Economie Sociale et Solidaire: une réforme ambitieuse

Benoît Hamon en 2010.

 

Présenté mercredi 24 juillet au conseil des ministres par Benoît Hamon, le projet de loi consacré à l'économie sociale et solidaire (ESS) est le fruit d'une longue concertation auprès des acteurs du secteur : associations, mutuelles, coopératives, entreprises solidaires...

Une tâche ardue, tant leurs représentants ont du mal à s'entendre. Leur point commun est de ne pas chercher uniquement la réalisation d'un profit, mais de développer des activités utiles à la société : insertion par l'emploilogement de personnes en difficulté, protection de l'environnement...

En France, l'ESS représente 10 % du PIB et de l'emploi salarié. Cette "autre" économie est solidement implantée dans certaines régions comme la Franche-Comté, le Nord-Pas-de-Calais ou la Bretagne. Sur les dix dernières années, l'ESS a créé 440 000 emplois, soit une croissance de 23 % contre 7 % en moyenne dans l'économie française.

LARGEMENT MÉCONNU

L'objectif du projet de loi de Benoît Hamon, qui sera examiné début octobre au Sénat, est d'accélérer le développement d'un secteur qui reste encore largement méconnu. "Pour la première fois, son périmètre sera défini par une loi, c'est une reconnaissance que nous attendions depuis longtemps", confie Bernard Devert, fondateur d'Habitat et Humanisme, spécialiste du logement très social.

Cette clarification doit aussi aider les acteurs de l'ESS à trouver les financements dont ils manquent. Pour renforcer leurs fonds propres, ils pourront solliciter la Banque publique d'investissement (BPI), qui va leur consacrer 500 millions d'euros de crédits. Pour Romain Slitine, coauteur de L'économie qu'on aime, c'est l'aspect le plus important car "en raison de leur faible lucrativité, les acteurs de l'ESS ont du mal à accéder aux financements classiques".

"FORTE UTILITÉ SOCIALE"

Décerné en préfecture, l'agrément solidaire, qui permet d'accéder à la manne de l'épargne salariale solidaire, sera davantage ciblé vers des structures présentant"une forte utilité sociale et une faible rentabilité". Des instruments financiers dédiés aux mutuelles, aux associations et aux entreprises solidaires vont aussi voir le jour. "Ces outils aideront les jeunes entrepreneurs sociaux à se lancer", se réjouit André Dupon, président du Mouvement des entrepreneurs sociaux.

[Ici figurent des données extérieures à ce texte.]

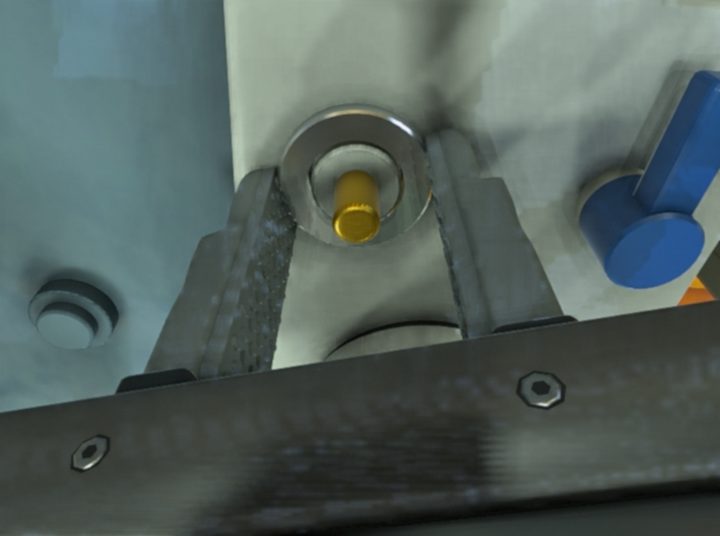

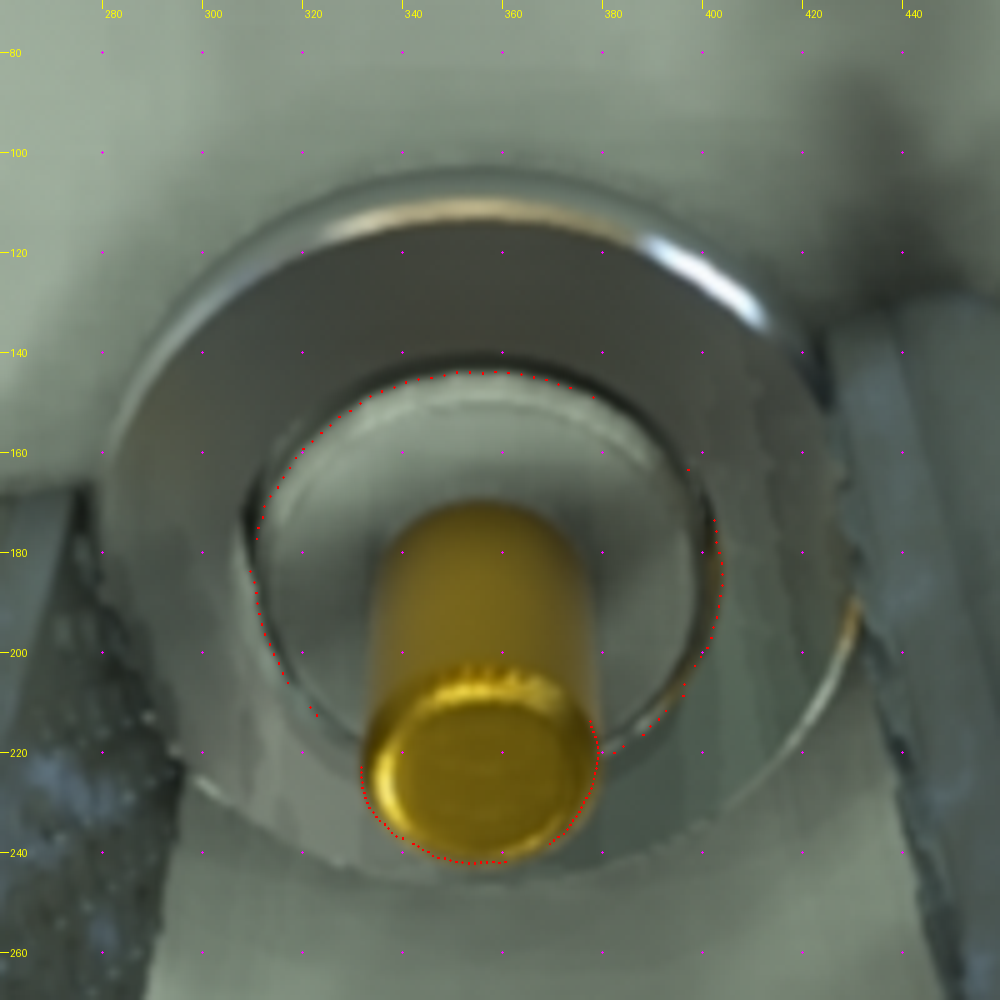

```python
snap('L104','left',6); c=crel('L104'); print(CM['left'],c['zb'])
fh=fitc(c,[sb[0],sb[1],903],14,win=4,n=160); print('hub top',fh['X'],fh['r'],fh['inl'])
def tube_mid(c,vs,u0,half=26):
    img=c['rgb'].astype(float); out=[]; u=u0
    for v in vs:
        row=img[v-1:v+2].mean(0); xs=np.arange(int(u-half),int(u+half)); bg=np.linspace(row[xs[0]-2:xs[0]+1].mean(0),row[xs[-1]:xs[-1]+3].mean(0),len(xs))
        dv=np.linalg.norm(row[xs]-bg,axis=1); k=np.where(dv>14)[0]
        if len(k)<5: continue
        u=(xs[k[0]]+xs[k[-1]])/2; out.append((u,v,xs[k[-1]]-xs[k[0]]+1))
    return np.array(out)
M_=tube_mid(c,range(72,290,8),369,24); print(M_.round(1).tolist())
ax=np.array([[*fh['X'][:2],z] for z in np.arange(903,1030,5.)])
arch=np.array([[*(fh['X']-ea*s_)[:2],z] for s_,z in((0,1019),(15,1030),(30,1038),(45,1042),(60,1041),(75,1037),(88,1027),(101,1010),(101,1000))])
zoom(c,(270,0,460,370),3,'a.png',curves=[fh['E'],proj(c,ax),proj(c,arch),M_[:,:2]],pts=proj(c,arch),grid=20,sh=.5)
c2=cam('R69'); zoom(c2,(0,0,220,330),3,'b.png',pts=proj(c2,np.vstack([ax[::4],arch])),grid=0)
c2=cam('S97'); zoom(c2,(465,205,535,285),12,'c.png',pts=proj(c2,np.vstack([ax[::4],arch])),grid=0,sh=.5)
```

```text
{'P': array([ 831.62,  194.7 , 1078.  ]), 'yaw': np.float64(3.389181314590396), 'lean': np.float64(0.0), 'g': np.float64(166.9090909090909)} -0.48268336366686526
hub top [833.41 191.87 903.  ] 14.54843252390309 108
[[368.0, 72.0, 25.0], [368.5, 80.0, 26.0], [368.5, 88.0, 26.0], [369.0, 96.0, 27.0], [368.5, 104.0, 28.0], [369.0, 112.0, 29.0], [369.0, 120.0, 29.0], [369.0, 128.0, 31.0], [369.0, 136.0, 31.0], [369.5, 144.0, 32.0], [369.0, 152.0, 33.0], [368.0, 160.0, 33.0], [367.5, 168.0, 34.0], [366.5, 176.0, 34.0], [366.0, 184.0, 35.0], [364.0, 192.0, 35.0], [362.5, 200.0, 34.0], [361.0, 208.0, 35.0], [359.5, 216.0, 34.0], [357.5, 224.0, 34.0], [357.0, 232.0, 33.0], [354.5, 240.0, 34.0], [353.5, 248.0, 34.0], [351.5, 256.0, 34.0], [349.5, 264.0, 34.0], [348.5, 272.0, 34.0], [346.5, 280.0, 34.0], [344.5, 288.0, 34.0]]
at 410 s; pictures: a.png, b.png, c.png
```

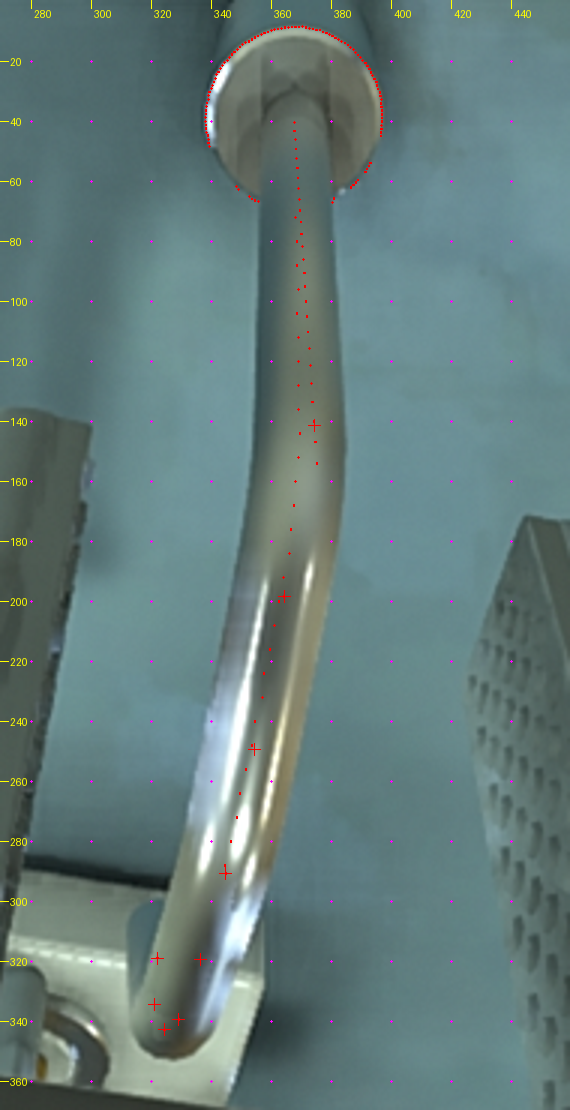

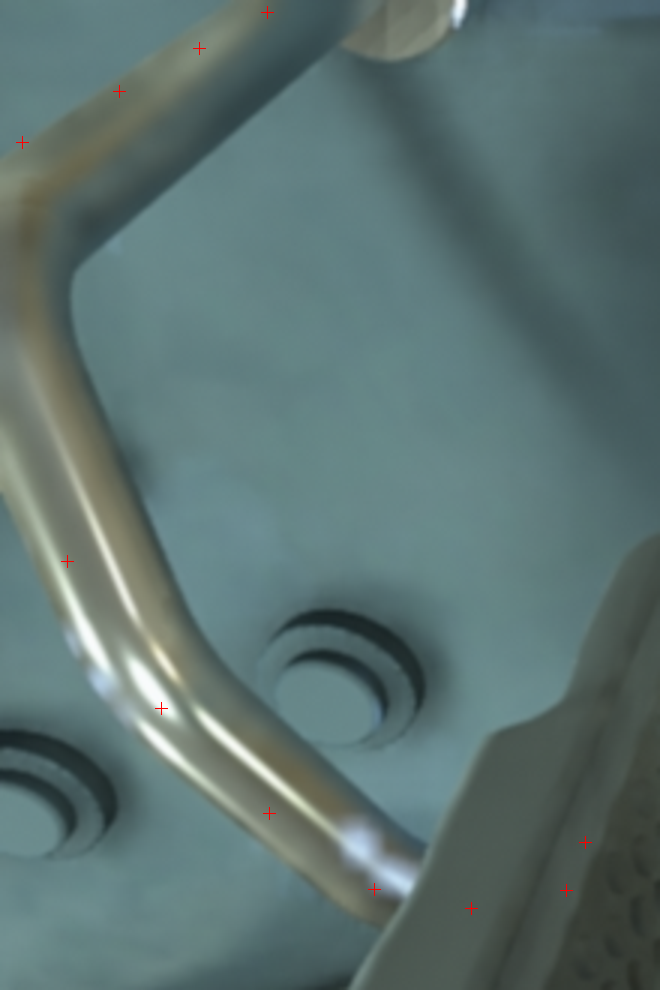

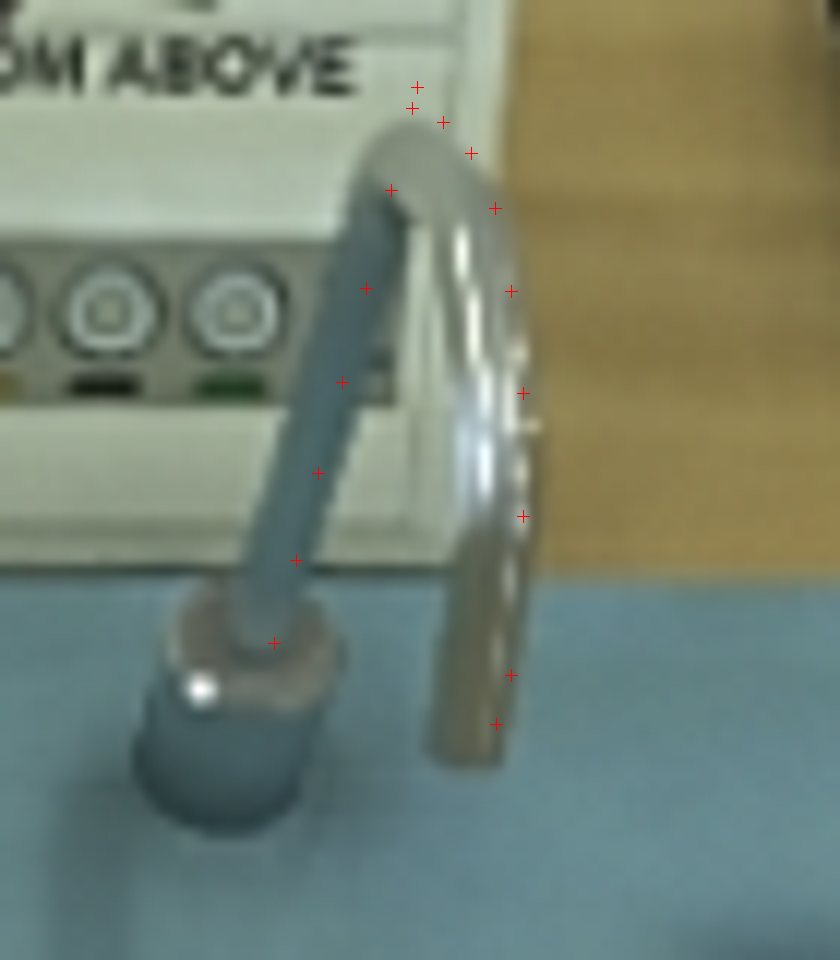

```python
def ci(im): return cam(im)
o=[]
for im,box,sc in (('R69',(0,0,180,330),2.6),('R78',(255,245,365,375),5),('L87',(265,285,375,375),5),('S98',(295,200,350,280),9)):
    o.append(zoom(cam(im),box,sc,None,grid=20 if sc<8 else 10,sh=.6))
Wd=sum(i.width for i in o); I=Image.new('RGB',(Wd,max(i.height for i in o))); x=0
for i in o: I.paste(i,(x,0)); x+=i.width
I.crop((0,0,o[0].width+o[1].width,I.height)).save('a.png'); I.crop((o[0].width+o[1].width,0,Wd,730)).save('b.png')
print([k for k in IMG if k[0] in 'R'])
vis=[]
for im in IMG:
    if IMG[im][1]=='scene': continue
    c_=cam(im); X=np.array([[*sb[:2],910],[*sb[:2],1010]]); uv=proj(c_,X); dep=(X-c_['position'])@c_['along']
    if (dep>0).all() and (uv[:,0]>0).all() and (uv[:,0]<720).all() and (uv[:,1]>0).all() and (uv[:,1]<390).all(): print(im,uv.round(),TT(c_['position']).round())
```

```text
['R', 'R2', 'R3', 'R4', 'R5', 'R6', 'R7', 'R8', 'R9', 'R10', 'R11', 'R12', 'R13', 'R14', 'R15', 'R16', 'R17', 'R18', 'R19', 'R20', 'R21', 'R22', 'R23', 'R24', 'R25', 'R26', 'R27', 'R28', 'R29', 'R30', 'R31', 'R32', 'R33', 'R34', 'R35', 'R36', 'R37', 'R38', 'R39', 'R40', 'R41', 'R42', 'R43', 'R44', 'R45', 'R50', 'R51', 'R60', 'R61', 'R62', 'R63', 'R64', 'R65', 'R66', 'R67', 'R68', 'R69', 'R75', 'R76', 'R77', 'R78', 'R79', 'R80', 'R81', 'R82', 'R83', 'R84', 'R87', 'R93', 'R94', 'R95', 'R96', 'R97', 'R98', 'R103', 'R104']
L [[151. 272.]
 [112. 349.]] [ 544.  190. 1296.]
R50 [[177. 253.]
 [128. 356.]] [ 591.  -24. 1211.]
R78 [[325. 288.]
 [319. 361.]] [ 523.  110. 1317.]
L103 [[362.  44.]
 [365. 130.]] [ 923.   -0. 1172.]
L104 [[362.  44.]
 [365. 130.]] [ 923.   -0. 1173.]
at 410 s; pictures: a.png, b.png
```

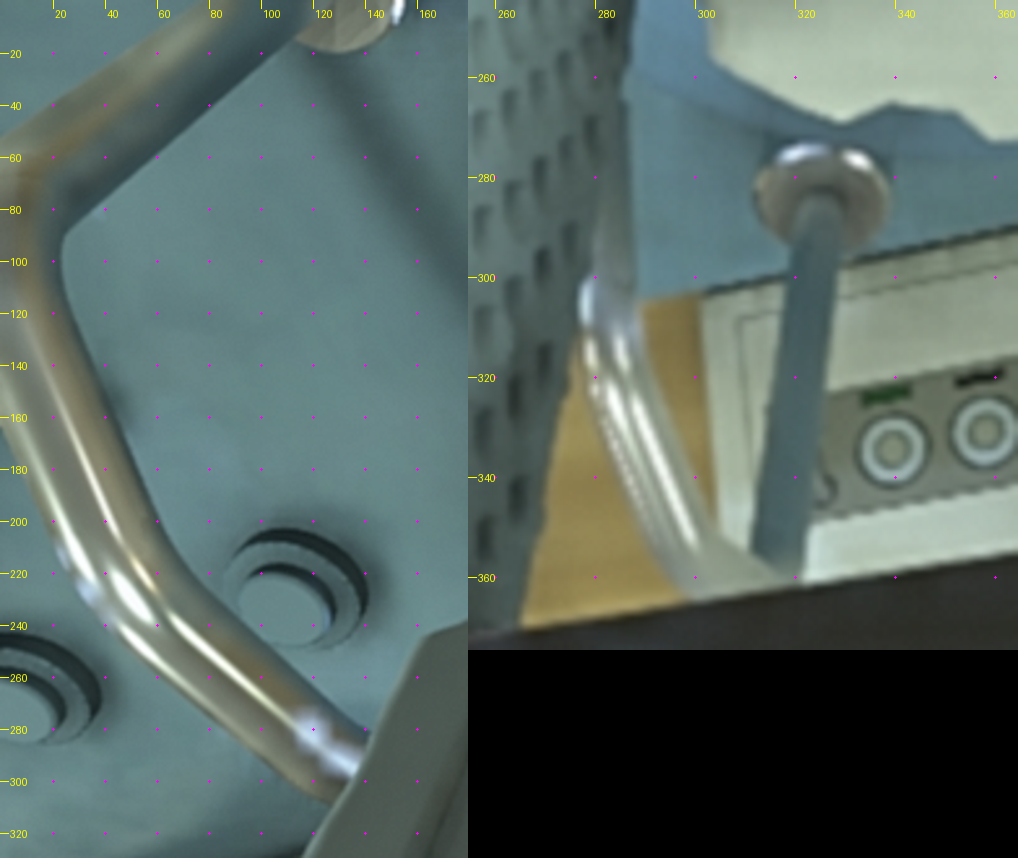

Pour favoriser le développement des SCOP (sociétés coopératives et participatives), ces structures issues du monde coopératif qui prônent une gouvernance démocratique et le partage des bénéfices entre salariés, le texte prévoit la création d'un statut transitoire de "SCOP d'amorçage". Il permettra aux salariés d'être minoritaires au capital le temps de réunir les fonds pour devenirmajoritaires.

100 000 EMPLOIS

Le ministère espère doubler en cinq ans le nombre d'emplois dans les SCOP, pour le porter à 80 000. Au total, il espère la création de 100 000 emplois. Selon le ministère, les perspectives d'activité les plus prometteuses se trouvent, dans la transition énergétique, l'économie numérique et les services aux personnes âgées.

La disposition qui fâche le Medef

 

 

Pour faciliter les reprises de petites entreprises par leurs salariés, une mesure du projet de loi sur l'économie sociale et solidaire (ESS) prévoit que ceux-ci soient informés au moins deux mois à l'avance en cas de cession, pour leur permettre, s'ils le désirent, de formuler une offre. Cette disposition irrite au plus haut point le patronat, qui redoute une complication des processus de cession.

 

Pour Frédéric Tiberghien, président de Finansol, l'observatoire de la finance solidaire,"ces réactions montrent à quel point le monde de l'économie traditionnelle et celui de l'économie sociale et solidaire ont du mal à se comprendre. C'est dommage que le débat se focalise sur cette disposition, qui offre une possibilité supplémentaire de reprise aux chefs d'entreprise, car le projet de loi de Benoît Hamon représente un pas en avant manifeste pour l'ESS".

Commentaires

Aujourd'hui et hier nous avons vue, que c'est difficile de changer "la politique de la société". Plus de justice est resenti presque toujours par un parti de la société comme un injustice. Ou comme une affrontement sur les acquis.

Le rôle d'état/gouvernement est extrement difficile et je pense la raison le plus important est que nous n'avons plus une vraie base commune et un cadre que est la même pour tout le monde.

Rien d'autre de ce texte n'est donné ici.